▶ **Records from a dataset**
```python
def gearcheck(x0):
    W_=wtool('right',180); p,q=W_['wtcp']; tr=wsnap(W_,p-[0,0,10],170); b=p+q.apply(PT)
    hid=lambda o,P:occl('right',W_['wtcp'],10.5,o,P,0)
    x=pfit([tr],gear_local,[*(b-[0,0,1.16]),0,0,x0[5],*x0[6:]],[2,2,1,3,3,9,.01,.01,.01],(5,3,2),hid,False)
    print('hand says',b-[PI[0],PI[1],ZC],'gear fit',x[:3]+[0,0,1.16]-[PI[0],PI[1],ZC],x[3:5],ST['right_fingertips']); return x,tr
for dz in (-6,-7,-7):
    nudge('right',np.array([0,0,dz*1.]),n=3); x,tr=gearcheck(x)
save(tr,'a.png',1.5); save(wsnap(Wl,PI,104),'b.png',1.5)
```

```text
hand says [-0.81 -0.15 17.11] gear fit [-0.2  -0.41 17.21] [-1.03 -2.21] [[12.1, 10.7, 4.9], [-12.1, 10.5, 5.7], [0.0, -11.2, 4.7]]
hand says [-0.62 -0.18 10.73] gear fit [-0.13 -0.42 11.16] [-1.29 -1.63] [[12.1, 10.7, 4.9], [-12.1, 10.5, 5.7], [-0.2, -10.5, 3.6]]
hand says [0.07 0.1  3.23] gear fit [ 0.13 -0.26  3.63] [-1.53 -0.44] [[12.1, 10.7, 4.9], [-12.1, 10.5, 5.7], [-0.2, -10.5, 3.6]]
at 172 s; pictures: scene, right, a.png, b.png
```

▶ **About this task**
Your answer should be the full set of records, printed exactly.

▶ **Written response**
```python
def gearcheck(x0):
    W_=wtool('right',180); p,q=W_['wtcp']; tr=wsnap(W_,p-[0,0,10],170); b=p+q.apply(PT)
    hid=lambda o,P:occl('right',W_['wtcp'],10.5,o,P,0)
    x=pfit([tr],gear_local,[*(b-[0,0,1.16]),0,0,x0[5],*x0[6:]],[2,2,1,3,3,9,.01,.01,.01],(5,3,2),hid,False)
    print('hand says',b-[PI[0],PI[1],ZC],'gear fit',x[:3]+[0,0,1.16]-[PI[0],PI[1],ZC],x[3:5],ST['right_fingertips']); return x,tr
for dz in (-6,-7,-7):
    nudge('right',np.array([0,0,dz*1.]),n=3); x,tr=gearcheck(x)
save(tr,'a.png',1.5); save(wsnap(Wl,PI,104),'b.png',1.5)
```

```text
hand says [-0.81 -0.15 17.11] gear fit [-0.2  -0.41 17.21] [-1.03 -2.21] [[12.1, 10.7, 4.9], [-12.1, 10.5, 5.7], [0.0, -11.2, 4.7]]
hand says [-0.62 -0.18 10.73] gear fit [-0.13 -0.42 11.16] [-1.29 -1.63] [[12.1, 10.7, 4.9], [-12.1, 10.5, 5.7], [-0.2, -10.5, 3.6]]
hand says [0.07 0.1  3.23] gear fit [ 0.13 -0.26  3.63] [-1.53 -0.44] [[12.1, 10.7, 4.9], [-12.1, 10.5, 5.7], [-0.2, -10.5, 3.6]]
at 172 s; pictures: scene, right, a.png, b.png
```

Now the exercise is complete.